Purpose: We aim to address the limitations of traditional proteolysis-targeting chimeras (PROTACs)—which are spatially restricted to the cytosolic ubiquitin–proteasome system—in targeting extracellular and membrane-bound immunoregulatory proteins, and to evaluate the potential of next-generation extracellular targeted protein degradation (eTPD) platforms in overcoming the "undruggable" barriers of the tumor immune microenvironment (TIME).

Methods: We systematically reviewed the recent literature and developmental pipelines concerning emerging eTPD modalities, including lysosome-targeting chimeras (LYTACs), transferrin receptor-targeting chimeras (TransTACs), and degrader–antibody conjugates (DACs). We analyzed their molecular architectures, mechanisms of trans-membrane degradation, and their biological impact on tumor–stroma immune interactions.

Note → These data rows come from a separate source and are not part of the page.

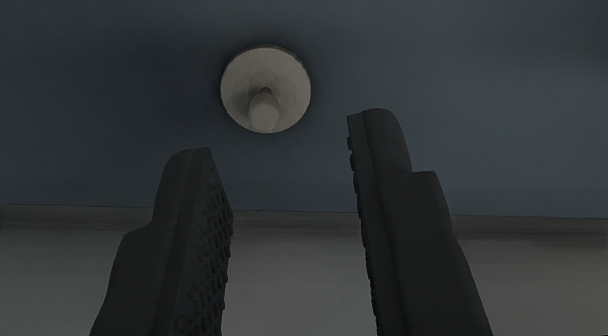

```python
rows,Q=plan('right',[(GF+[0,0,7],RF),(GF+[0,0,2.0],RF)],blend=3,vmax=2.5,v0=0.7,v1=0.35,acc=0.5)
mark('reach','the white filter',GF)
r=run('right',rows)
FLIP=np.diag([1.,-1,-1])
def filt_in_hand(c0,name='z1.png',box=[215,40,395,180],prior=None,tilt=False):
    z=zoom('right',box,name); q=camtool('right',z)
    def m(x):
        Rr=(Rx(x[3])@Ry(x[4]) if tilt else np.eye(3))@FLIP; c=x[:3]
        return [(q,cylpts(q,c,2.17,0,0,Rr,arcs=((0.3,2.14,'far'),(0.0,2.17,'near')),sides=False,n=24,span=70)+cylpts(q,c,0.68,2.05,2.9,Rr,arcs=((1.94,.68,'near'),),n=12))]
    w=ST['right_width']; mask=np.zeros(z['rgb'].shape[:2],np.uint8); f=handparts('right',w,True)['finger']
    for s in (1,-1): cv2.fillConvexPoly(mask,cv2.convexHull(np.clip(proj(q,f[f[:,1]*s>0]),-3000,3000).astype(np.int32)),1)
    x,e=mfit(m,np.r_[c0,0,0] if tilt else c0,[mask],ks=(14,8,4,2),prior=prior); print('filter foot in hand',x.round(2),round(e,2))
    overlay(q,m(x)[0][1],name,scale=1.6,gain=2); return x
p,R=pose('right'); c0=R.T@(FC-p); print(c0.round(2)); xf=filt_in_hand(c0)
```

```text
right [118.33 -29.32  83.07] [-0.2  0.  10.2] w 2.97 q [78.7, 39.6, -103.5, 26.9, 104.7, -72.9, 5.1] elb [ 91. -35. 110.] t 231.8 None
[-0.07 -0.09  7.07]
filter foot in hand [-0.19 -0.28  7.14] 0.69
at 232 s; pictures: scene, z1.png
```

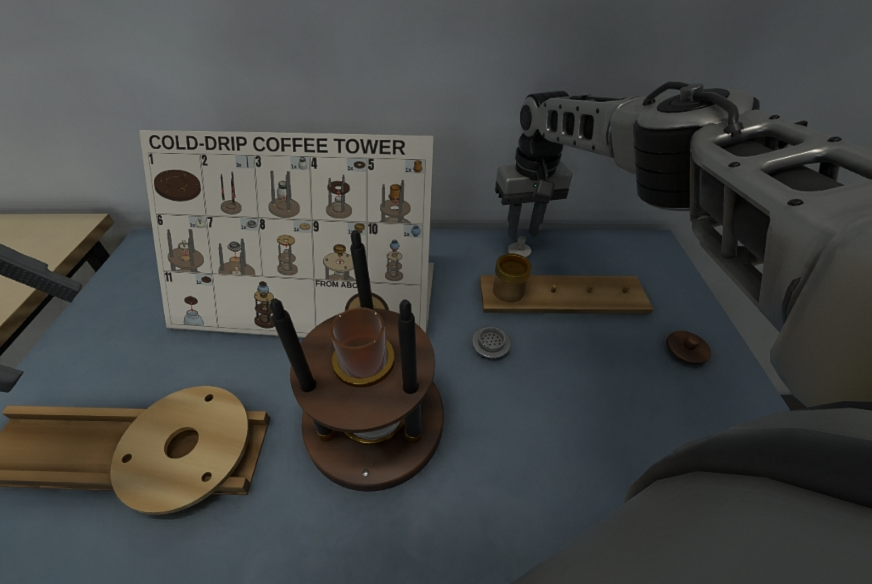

Results: Next-generation eTPD platforms successfully transcend cellular boundaries to physically eradicate immune checkpoints and metabolic mediators, thereby driving a profound, multidimensional remodeling of the highly immunosuppressive TIME. Furthermore, our examination of the latest clinical pipelines reveals significant translational progress alongside emerging challenges, including distinct pharmacokinetic barriers and novel adaptive resistance mechanisms associated with endolysosomal pathway defects.

Conclusion: eTPD represents a transformative paradigm in precision oncology, shifting the landscape from intracellular target inhibition to extracellular protein eradication. The strategic integration of artificial intelligence (AI) foundation models into molecular design and pharmacokinetic optimization offers a forward-looking approach to overcome current clinical bottlenecks and accelerate the translation of precision TPD immunotherapies.